Ekkehart Rotter beschreibt die Geschichte Apuliens treffend als „eine einzige Abfolge von Okkupationen, ein verwirrendes Zusammenspiel von Völkern und Kulturen, ein chaotisches Knäuel politischer Machtfelder und sich ständig verschiebender Beziehungsgeflechte.“ Daher mangelte es Apulien weder an wehrhaften Kastellen noch an Verteidigungs- und Überwachungstürmen. Die Kastelle sind ob ihrer großen Bedeutung und zentralen Lage Touristenmagneten und daher gut restauriert. Die Verteidigungstürme werden jedoch eher stiefmütterlich behandelt, so dass auch schon viele verschwunden sind, bzw. ihr Dasein als Ruinen fristen. Scheinbar gibt es einfach zu viel Geschichte in Apulien.

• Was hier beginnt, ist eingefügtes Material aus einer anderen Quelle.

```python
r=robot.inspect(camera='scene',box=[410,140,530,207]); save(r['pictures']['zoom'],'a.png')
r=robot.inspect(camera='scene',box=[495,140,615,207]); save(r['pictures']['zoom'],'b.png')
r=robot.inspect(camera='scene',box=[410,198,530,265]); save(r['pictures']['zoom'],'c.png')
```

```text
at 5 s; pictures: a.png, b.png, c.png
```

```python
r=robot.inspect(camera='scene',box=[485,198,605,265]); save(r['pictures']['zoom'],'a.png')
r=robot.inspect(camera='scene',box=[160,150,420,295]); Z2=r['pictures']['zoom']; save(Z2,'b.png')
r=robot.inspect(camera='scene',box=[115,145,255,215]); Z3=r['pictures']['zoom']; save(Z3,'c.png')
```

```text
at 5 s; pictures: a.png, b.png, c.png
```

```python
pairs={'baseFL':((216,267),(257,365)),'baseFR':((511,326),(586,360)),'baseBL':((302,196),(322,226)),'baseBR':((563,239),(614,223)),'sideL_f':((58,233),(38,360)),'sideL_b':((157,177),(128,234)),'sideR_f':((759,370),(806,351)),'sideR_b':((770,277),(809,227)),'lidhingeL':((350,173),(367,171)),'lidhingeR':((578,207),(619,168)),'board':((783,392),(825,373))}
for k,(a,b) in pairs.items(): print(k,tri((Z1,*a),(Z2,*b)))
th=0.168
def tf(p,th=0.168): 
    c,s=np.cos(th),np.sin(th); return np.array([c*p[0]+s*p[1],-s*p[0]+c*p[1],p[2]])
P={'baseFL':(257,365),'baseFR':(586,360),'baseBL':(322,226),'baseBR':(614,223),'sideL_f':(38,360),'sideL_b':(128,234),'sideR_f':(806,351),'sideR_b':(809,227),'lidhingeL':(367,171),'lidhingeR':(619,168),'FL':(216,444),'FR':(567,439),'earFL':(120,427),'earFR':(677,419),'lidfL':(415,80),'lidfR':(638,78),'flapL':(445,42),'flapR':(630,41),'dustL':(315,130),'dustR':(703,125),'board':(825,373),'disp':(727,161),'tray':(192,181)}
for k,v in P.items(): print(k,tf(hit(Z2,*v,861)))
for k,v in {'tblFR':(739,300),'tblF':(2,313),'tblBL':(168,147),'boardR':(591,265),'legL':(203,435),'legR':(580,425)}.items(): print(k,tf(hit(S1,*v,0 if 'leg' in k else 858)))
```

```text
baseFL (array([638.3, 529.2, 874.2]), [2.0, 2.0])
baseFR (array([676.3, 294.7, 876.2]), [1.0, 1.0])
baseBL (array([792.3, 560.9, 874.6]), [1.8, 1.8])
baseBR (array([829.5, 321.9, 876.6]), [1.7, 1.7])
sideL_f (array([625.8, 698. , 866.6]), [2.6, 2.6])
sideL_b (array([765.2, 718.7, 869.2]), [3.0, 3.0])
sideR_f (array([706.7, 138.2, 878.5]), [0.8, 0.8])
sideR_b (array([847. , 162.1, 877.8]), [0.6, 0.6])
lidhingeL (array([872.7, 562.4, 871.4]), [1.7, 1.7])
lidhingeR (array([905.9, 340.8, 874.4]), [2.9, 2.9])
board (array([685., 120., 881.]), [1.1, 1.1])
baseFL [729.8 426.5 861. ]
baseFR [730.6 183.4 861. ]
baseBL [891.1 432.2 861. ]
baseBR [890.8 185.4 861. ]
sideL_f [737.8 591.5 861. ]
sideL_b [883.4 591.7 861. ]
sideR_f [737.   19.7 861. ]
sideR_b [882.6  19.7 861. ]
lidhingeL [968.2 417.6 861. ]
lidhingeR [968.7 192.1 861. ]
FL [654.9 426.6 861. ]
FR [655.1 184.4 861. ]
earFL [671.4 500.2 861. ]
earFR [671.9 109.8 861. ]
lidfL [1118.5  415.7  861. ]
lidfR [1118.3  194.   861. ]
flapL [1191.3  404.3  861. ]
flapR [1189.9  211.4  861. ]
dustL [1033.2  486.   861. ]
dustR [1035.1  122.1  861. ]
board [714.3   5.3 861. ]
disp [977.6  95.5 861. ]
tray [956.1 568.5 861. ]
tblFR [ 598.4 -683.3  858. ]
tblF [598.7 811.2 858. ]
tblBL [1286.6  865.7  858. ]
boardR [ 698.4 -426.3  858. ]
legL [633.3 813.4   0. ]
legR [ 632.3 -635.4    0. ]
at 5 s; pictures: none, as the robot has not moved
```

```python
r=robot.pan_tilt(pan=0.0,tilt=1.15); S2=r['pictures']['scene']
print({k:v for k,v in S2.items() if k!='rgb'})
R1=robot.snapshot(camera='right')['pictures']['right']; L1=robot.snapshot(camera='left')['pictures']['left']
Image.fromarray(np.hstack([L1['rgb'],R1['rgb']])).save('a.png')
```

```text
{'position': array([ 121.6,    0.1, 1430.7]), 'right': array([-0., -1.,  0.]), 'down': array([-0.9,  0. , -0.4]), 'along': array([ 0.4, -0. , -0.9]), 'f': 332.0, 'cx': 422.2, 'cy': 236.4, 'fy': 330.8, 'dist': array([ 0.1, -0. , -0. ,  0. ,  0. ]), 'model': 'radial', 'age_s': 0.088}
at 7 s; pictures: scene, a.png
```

torre-di-castiglione-3torre-di-castiglione-2Im Frühjahr entdeckten wir durch Zufall den Turm von Gavetino bei Bisceglie, als wir eigentlich den Dolmen della Chianca suchten, und wurden auf die mittelalterlichen Konstrukte, die nicht nur die Küstenzone abdeckten, wovon z.B. ein gut erhaltener Turm in San Vito zeugt, im Hinterland aufmerksam. Während man den „Torre di Gavetino“ eher im Verborgenen hält, gibt es für den „Torre di Castiglione“ zwischen Conversano und Putignano sogar einen Wegweiser. Dieser fiel uns bei unseren täglichen Fahrten nach Castellana Grotte auf, wo Pasquale zwei Wochen an seinen Gallensteinen laborierte. Wenn man Touristen also auf diesen Turm aufmerksam machte, müsse er eine gewisse Bedeutung haben, dachten wir und machten uns gestern auf, um uns das gute Stück anzusehen.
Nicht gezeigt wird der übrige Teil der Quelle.